Marina Shkvyria, a wolf expert at the Ukraine’s National Academy of Sciences and one of a handful of scientists who follows Chernobyl’s wildlife, predicts that the growing beaver population will eventually return the land to bogs, as it was a hundred years ago. “The beaver in Ukraine is exactly like the elephant in Africa: it completely changes the look of the landscape.”
To Beasley, the success of animals in Chernobyl and Fukushima carries a mixed message. “To me, it’s really a sobering reminder and a pretty dramatic example of the impacts that humans have on ecosystems,” he told TED in 2020. His research shows that human presence in an area may actually be worse for animal populations than radioactive contamination; humans appear to stress an ecosystem simply by living in it.

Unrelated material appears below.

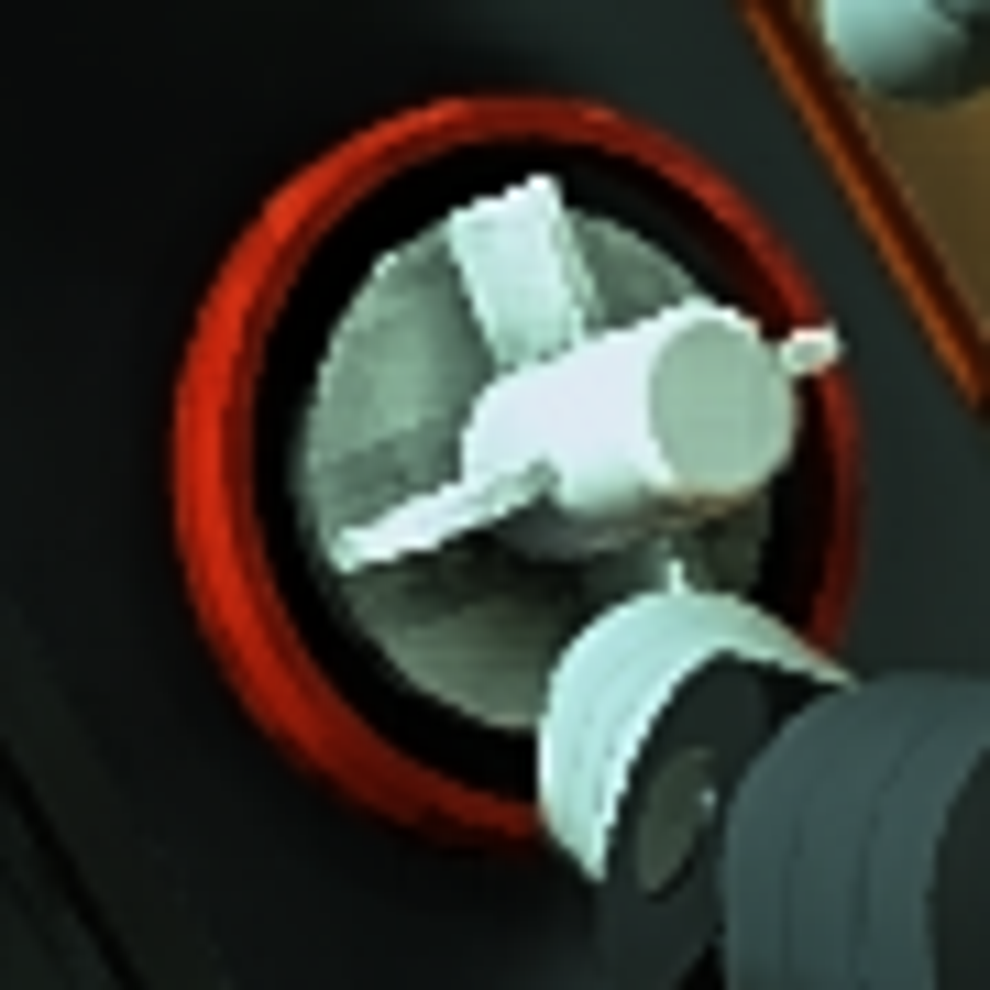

One of the world’s endangered animals is thriving in Chernobyl. Przewalski’s horse, the last remaining sub-species of wild horse, became extinct in the wild by the mid-1950s, except in Mongolia. Between 1998 and 2004, 36 horses were released in the Chernobyl exclusion zone; their numbers have now almost doubled. Beasley’s camera traps groups of the wild horses gathering in Chernobyl’s abandoned houses and barns. “Wildlife are really resilient, and I think that’s a good example of that resiliency,” he says.
The group of Ukrainian and UK scientists who created the Chernobyl Spirit Company think that resiliency can extend to people as well. They have spent their careers working on the consequences of Chernobyl nuclear disaster and are committed to supporting Ukraine’s long recovery.

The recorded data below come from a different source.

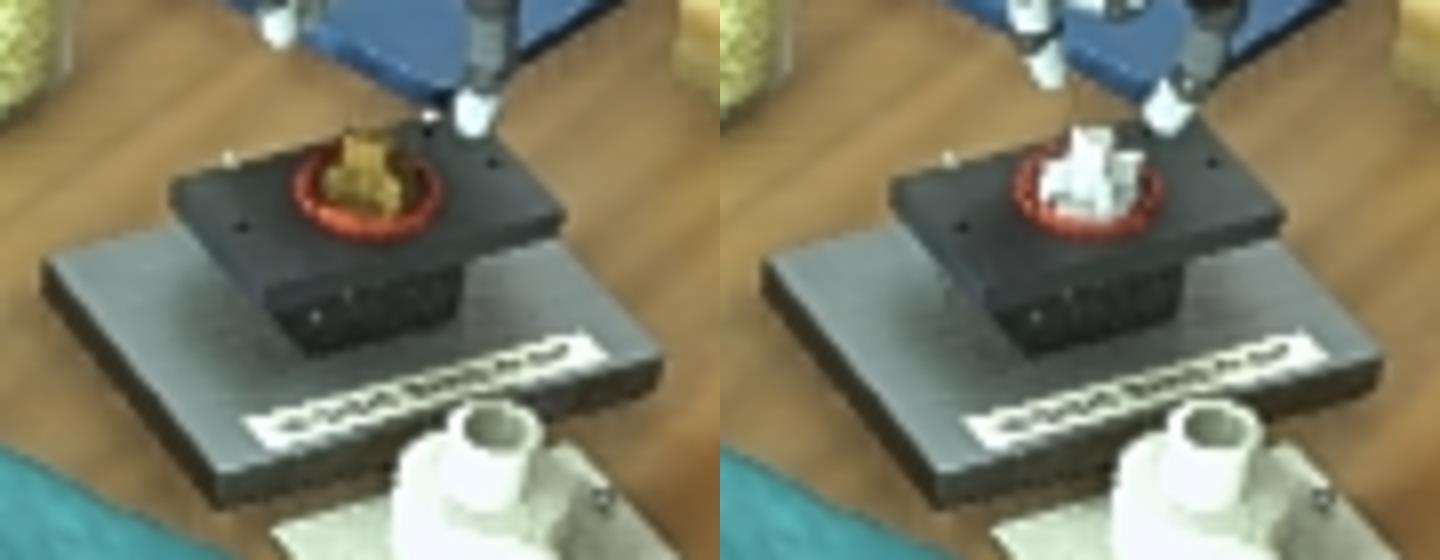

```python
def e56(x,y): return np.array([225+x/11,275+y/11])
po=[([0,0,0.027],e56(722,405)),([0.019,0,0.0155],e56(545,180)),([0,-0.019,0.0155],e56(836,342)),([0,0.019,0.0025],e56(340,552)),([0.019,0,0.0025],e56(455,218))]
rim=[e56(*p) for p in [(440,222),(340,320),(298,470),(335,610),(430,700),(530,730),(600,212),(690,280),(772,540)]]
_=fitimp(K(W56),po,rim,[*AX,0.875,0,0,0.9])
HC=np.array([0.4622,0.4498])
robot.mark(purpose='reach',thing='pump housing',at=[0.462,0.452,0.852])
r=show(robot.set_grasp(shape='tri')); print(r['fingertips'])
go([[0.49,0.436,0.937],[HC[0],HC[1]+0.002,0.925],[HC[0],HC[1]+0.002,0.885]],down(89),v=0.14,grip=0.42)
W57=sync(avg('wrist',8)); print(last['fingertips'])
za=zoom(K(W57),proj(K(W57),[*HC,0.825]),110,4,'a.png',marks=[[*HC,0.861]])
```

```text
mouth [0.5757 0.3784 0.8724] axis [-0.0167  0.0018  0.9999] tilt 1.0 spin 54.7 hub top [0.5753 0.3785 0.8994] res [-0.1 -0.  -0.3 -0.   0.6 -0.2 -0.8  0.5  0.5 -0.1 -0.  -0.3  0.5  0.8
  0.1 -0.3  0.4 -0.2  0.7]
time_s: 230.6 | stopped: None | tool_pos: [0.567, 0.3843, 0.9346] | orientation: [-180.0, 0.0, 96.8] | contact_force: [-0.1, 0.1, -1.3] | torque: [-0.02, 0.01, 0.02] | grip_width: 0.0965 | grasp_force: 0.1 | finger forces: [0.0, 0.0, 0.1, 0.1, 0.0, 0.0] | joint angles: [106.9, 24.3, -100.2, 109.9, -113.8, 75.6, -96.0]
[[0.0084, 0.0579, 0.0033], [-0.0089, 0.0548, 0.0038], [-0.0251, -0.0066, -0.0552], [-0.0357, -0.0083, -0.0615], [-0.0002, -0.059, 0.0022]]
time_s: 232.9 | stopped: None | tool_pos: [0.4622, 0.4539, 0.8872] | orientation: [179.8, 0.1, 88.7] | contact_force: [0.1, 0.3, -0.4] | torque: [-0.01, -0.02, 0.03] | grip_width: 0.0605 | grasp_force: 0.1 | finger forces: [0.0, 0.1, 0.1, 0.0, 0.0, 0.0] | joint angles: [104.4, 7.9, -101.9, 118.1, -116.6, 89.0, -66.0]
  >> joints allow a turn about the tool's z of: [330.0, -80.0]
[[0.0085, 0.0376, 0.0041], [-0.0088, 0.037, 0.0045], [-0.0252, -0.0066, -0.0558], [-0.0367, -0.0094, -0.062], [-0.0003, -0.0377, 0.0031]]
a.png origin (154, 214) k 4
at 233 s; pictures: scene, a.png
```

“More than thirty years after the accident, we believe that what these areas need most is economic development and management of the unique wildlife resource the abandoned areas represent,” they say. “At least 75% of profits from sales of ATOMIK will go to supporting communities in the affected areas and wildlife conservation.”
They have studied the transfer of radioactivity to crops in both the main exclusion zone and in Narodychi district, which is within an area known as the ‘zone of obligatory resettlement’. Their research shows that in many areas, land could now be used to produce crops that are safe to eat. Distilling fermented grain leaves many heavier elements in the waste product so distillate alcohol is more radioactively “pure” than the original grain, they say, making it possible to make a Chernobyl product that people will want to consume.
They worked with the Palinochka distillery to produce a kind of ‘apple jack’ made from apples grown in Narodychi, which is still inhabited. But in early May, a first batch of 1,500 bottles intended for shipment to the US was seized by Ukrainian authorities.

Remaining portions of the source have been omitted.